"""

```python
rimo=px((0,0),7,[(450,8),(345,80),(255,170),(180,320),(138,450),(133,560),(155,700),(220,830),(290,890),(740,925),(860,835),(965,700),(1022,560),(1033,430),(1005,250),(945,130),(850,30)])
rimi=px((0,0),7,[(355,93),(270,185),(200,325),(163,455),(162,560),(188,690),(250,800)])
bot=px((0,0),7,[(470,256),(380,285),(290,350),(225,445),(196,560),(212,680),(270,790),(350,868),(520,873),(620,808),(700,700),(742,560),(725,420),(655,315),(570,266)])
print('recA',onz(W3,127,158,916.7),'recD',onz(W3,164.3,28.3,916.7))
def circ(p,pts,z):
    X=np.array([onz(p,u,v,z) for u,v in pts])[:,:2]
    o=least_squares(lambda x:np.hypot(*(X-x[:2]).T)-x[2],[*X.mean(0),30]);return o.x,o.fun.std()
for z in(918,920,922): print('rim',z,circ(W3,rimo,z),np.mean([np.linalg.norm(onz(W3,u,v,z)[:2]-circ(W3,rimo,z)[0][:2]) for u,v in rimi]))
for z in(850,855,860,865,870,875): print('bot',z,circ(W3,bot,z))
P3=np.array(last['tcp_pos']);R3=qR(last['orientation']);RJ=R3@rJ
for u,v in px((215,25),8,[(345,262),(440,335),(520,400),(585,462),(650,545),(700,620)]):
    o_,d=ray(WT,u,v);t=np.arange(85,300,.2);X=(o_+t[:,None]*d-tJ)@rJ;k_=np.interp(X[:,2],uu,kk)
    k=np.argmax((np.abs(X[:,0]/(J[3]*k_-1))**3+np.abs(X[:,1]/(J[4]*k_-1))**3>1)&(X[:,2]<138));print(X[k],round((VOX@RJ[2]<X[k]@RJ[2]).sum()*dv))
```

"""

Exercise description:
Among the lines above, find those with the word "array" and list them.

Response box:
    X=np.array([onz(p,u,v,z) for u,v in pts])[:,:2]
P3=np.array(last['tcp_pos']);R3=qR(last['orientation']);RJ=R3@rJ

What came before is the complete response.